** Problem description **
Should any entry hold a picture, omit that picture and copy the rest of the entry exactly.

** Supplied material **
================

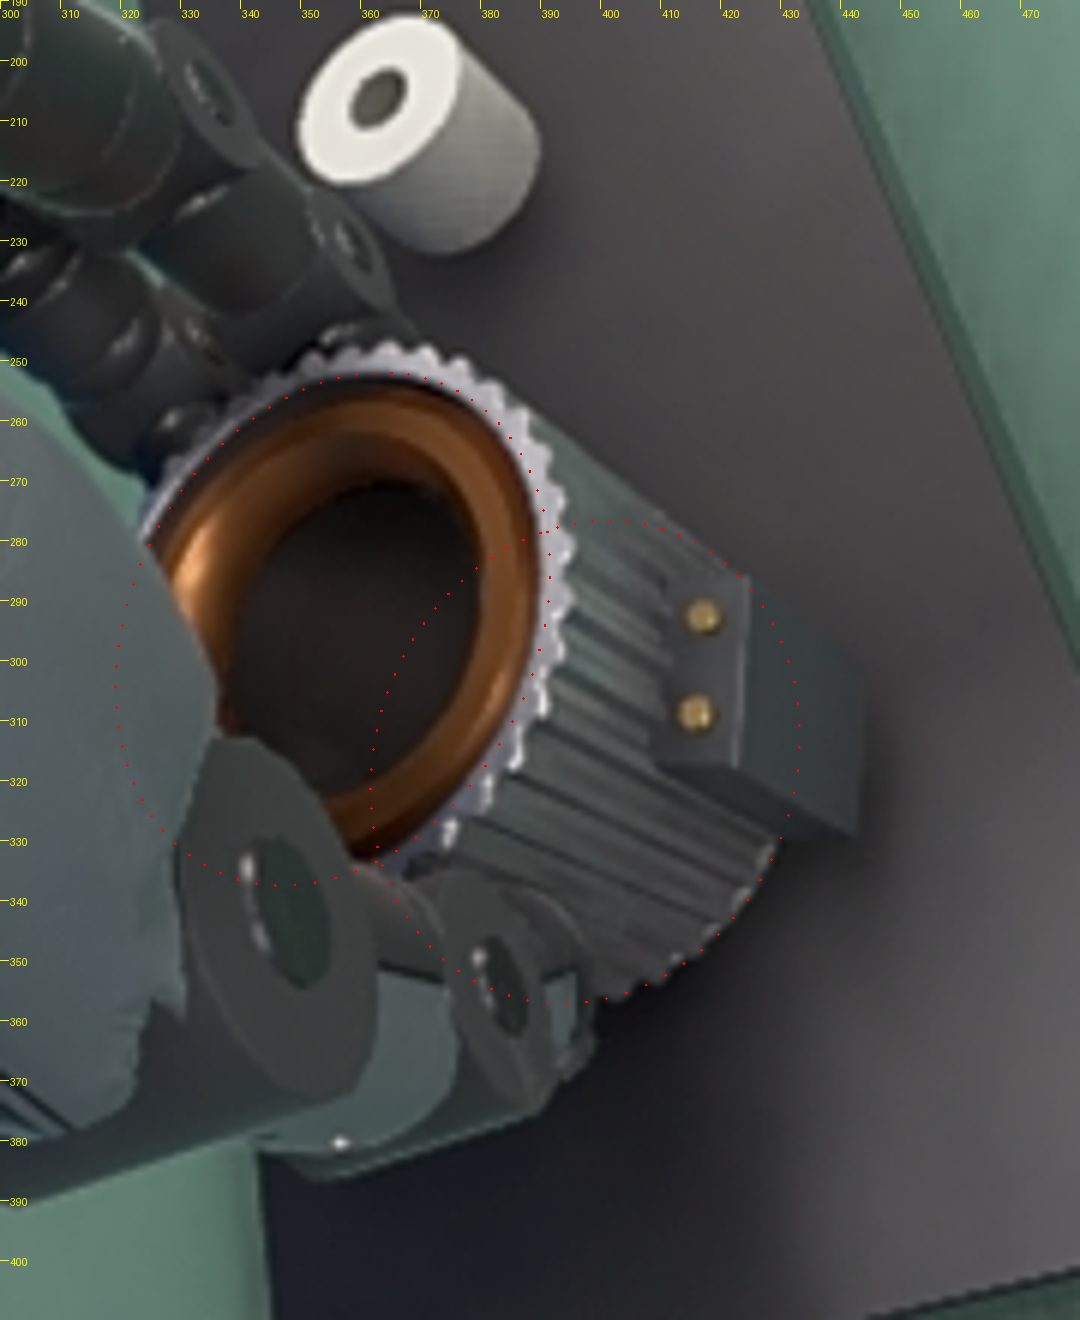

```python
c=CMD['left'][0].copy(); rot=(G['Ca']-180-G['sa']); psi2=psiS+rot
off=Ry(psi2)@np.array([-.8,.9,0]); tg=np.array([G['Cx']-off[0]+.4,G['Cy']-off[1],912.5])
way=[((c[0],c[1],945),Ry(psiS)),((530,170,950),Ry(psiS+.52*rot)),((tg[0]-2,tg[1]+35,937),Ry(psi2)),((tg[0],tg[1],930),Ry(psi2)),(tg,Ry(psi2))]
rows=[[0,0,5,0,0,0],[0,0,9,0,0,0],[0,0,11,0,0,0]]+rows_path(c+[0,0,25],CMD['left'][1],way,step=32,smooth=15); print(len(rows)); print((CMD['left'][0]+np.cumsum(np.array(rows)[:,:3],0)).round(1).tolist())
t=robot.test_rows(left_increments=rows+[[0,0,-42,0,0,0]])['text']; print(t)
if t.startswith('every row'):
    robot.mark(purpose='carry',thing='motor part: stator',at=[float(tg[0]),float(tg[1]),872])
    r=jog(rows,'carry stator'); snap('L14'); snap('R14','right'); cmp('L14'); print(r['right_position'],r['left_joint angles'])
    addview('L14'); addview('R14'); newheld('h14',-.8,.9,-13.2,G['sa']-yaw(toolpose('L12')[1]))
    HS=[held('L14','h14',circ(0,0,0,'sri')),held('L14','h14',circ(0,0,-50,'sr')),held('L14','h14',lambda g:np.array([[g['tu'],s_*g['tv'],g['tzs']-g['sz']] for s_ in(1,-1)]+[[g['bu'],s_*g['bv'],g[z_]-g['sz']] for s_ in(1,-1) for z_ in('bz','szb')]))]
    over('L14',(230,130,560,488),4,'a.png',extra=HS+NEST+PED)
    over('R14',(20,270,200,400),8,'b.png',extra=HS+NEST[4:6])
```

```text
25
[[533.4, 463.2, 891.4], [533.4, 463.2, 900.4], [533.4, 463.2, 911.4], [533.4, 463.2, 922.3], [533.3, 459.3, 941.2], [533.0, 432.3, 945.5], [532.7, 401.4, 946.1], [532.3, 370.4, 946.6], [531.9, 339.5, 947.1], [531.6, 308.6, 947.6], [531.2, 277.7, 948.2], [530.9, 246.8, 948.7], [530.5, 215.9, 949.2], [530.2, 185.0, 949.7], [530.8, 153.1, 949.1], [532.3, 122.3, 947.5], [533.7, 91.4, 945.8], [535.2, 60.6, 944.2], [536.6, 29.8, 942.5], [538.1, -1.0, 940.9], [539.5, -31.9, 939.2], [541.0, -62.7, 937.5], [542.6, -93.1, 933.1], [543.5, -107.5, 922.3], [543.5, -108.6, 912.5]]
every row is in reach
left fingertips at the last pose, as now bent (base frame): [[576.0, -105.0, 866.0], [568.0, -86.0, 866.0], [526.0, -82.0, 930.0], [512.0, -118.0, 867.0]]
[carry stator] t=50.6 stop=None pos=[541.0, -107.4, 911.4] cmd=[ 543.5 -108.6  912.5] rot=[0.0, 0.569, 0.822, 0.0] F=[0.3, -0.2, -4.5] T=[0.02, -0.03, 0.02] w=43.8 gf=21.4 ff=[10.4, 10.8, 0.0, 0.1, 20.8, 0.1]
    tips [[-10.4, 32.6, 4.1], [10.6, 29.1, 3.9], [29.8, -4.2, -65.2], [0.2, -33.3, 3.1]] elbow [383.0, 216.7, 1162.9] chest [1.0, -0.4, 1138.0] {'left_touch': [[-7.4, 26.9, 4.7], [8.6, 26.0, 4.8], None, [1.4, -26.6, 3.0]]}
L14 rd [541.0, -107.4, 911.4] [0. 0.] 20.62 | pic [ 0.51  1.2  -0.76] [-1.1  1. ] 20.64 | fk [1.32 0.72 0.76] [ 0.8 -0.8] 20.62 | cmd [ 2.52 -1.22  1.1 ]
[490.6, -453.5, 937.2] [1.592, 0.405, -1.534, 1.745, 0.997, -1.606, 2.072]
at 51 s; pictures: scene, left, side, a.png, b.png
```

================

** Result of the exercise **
```python
c=CMD['left'][0].copy(); rot=(G['Ca']-180-G['sa']); psi2=psiS+rot
off=Ry(psi2)@np.array([-.8,.9,0]); tg=np.array([G['Cx']-off[0]+.4,G['Cy']-off[1],912.5])
way=[((c[0],c[1],945),Ry(psiS)),((530,170,950),Ry(psiS+.52*rot)),((tg[0]-2,tg[1]+35,937),Ry(psi2)),((tg[0],tg[1],930),Ry(psi2)),(tg,Ry(psi2))]
rows=[[0,0,5,0,0,0],[0,0,9,0,0,0],[0,0,11,0,0,0]]+rows_path(c+[0,0,25],CMD['left'][1],way,step=32,smooth=15); print(len(rows)); print((CMD['left'][0]+np.cumsum(np.array(rows)[:,:3],0)).round(1).tolist())
t=robot.test_rows(left_increments=rows+[[0,0,-42,0,0,0]])['text']; print(t)
if t.startswith('every row'):
    robot.mark(purpose='carry',thing='motor part: stator',at=[float(tg[0]),float(tg[1]),872])
    r=jog(rows,'carry stator'); snap('L14'); snap('R14','right'); cmp('L14'); print(r['right_position'],r['left_joint angles'])
    addview('L14'); addview('R14'); newheld('h14',-.8,.9,-13.2,G['sa']-yaw(toolpose('L12')[1]))
    HS=[held('L14','h14',circ(0,0,0,'sri')),held('L14','h14',circ(0,0,-50,'sr')),held('L14','h14',lambda g:np.array([[g['tu'],s_*g['tv'],g['tzs']-g['sz']] for s_ in(1,-1)]+[[g['bu'],s_*g['bv'],g[z_]-g['sz']] for s_ in(1,-1) for z_ in('bz','szb')]))]
    over('L14',(230,130,560,488),4,'a.png',extra=HS+NEST+PED)
    over('R14',(20,270,200,400),8,'b.png',extra=HS+NEST[4:6])
```

```text
25
[[533.4, 463.2, 891.4], [533.4, 463.2, 900.4], [533.4, 463.2, 911.4], [533.4, 463.2, 922.3], [533.3, 459.3, 941.2], [533.0, 432.3, 945.5], [532.7, 401.4, 946.1], [532.3, 370.4, 946.6], [531.9, 339.5, 947.1], [531.6, 308.6, 947.6], [531.2, 277.7, 948.2], [530.9, 246.8, 948.7], [530.5, 215.9, 949.2], [530.2, 185.0, 949.7], [530.8, 153.1, 949.1], [532.3, 122.3, 947.5], [533.7, 91.4, 945.8], [535.2, 60.6, 944.2], [536.6, 29.8, 942.5], [538.1, -1.0, 940.9], [539.5, -31.9, 939.2], [541.0, -62.7, 937.5], [542.6, -93.1, 933.1], [543.5, -107.5, 922.3], [543.5, -108.6, 912.5]]
every row is in reach
left fingertips at the last pose, as now bent (base frame): [[576.0, -105.0, 866.0], [568.0, -86.0, 866.0], [526.0, -82.0, 930.0], [512.0, -118.0, 867.0]]
[carry stator] t=50.6 stop=None pos=[541.0, -107.4, 911.4] cmd=[ 543.5 -108.6  912.5] rot=[0.0, 0.569, 0.822, 0.0] F=[0.3, -0.2, -4.5] T=[0.02, -0.03, 0.02] w=43.8 gf=21.4 ff=[10.4, 10.8, 0.0, 0.1, 20.8, 0.1]
    tips [[-10.4, 32.6, 4.1], [10.6, 29.1, 3.9], [29.8, -4.2, -65.2], [0.2, -33.3, 3.1]] elbow [383.0, 216.7, 1162.9] chest [1.0, -0.4, 1138.0] {'left_touch': [[-7.4, 26.9, 4.7], [8.6, 26.0, 4.8], None, [1.4, -26.6, 3.0]]}
L14 rd [541.0, -107.4, 911.4] [0. 0.] 20.62 | pic [ 0.51  1.2  -0.76] [-1.1  1. ] 20.64 | fk [1.32 0.72 0.76] [ 0.8 -0.8] 20.62 | cmd [ 2.52 -1.22  1.1 ]
[490.6, -453.5, 937.2] [1.592, 0.405, -1.534, 1.745, 0.997, -1.606, 2.072]
at 51 s; pictures: scene, left, side, a.png, b.png
```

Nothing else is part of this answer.